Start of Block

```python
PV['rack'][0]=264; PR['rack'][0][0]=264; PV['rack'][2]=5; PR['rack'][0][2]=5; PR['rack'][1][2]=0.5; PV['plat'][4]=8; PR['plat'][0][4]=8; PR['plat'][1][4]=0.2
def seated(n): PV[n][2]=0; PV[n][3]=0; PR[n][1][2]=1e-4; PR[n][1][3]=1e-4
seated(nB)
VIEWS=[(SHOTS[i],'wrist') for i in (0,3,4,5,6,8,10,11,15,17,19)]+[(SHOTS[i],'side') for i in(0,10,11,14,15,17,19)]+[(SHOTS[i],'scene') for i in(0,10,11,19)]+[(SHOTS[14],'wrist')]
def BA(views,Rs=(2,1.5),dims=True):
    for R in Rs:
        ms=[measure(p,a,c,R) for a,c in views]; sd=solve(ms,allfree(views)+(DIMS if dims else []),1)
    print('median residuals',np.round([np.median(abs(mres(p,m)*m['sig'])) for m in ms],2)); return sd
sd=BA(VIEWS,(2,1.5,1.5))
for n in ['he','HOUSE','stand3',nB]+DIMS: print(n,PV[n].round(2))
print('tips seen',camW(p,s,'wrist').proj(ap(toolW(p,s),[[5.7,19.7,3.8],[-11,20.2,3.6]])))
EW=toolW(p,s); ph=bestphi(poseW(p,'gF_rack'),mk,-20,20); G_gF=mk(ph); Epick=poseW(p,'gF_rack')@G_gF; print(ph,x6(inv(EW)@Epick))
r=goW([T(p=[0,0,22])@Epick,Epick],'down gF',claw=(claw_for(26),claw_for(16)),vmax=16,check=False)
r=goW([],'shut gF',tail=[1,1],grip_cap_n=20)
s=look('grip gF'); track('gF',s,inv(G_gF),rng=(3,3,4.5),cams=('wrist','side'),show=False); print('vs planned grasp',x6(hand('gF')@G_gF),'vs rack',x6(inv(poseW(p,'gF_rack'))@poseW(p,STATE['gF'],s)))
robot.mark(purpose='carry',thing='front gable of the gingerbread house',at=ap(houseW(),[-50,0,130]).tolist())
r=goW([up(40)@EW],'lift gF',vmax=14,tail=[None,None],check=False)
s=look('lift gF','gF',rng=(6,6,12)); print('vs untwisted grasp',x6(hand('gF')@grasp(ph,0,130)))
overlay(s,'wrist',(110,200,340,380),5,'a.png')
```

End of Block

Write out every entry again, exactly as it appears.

```python
PV['rack'][0]=264; PR['rack'][0][0]=264; PV['rack'][2]=5; PR['rack'][0][2]=5; PR['rack'][1][2]=0.5; PV['plat'][4]=8; PR['plat'][0][4]=8; PR['plat'][1][4]=0.2
def seated(n): PV[n][2]=0; PV[n][3]=0; PR[n][1][2]=1e-4; PR[n][1][3]=1e-4
seated(nB)
VIEWS=[(SHOTS[i],'wrist') for i in (0,3,4,5,6,8,10,11,15,17,19)]+[(SHOTS[i],'side') for i in(0,10,11,14,15,17,19)]+[(SHOTS[i],'scene') for i in(0,10,11,19)]+[(SHOTS[14],'wrist')]
def BA(views,Rs=(2,1.5),dims=True):
    for R in Rs:
        ms=[measure(p,a,c,R) for a,c in views]; sd=solve(ms,allfree(views)+(DIMS if dims else []),1)
    print('median residuals',np.round([np.median(abs(mres(p,m)*m['sig'])) for m in ms],2)); return sd
sd=BA(VIEWS,(2,1.5,1.5))
for n in ['he','HOUSE','stand3',nB]+DIMS: print(n,PV[n].round(2))
print('tips seen',camW(p,s,'wrist').proj(ap(toolW(p,s),[[5.7,19.7,3.8],[-11,20.2,3.6]])))
EW=toolW(p,s); ph=bestphi(poseW(p,'gF_rack'),mk,-20,20); G_gF=mk(ph); Epick=poseW(p,'gF_rack')@G_gF; print(ph,x6(inv(EW)@Epick))
r=goW([T(p=[0,0,22])@Epick,Epick],'down gF',claw=(claw_for(26),claw_for(16)),vmax=16,check=False)
r=goW([],'shut gF',tail=[1,1],grip_cap_n=20)
s=look('grip gF'); track('gF',s,inv(G_gF),rng=(3,3,4.5),cams=('wrist','side'),show=False); print('vs planned grasp',x6(hand('gF')@G_gF),'vs rack',x6(inv(poseW(p,'gF_rack'))@poseW(p,STATE['gF'],s)))
robot.mark(purpose='carry',thing='front gable of the gingerbread house',at=ap(houseW(),[-50,0,130]).tolist())
r=goW([up(40)@EW],'lift gF',vmax=14,tail=[None,None],check=False)
s=look('lift gF','gF',rng=(6,6,12)); print('vs untwisted grasp',x6(hand('gF')@grasp(ph,0,130)))
overlay(s,'wrist',(110,200,340,380),5,'a.png')
```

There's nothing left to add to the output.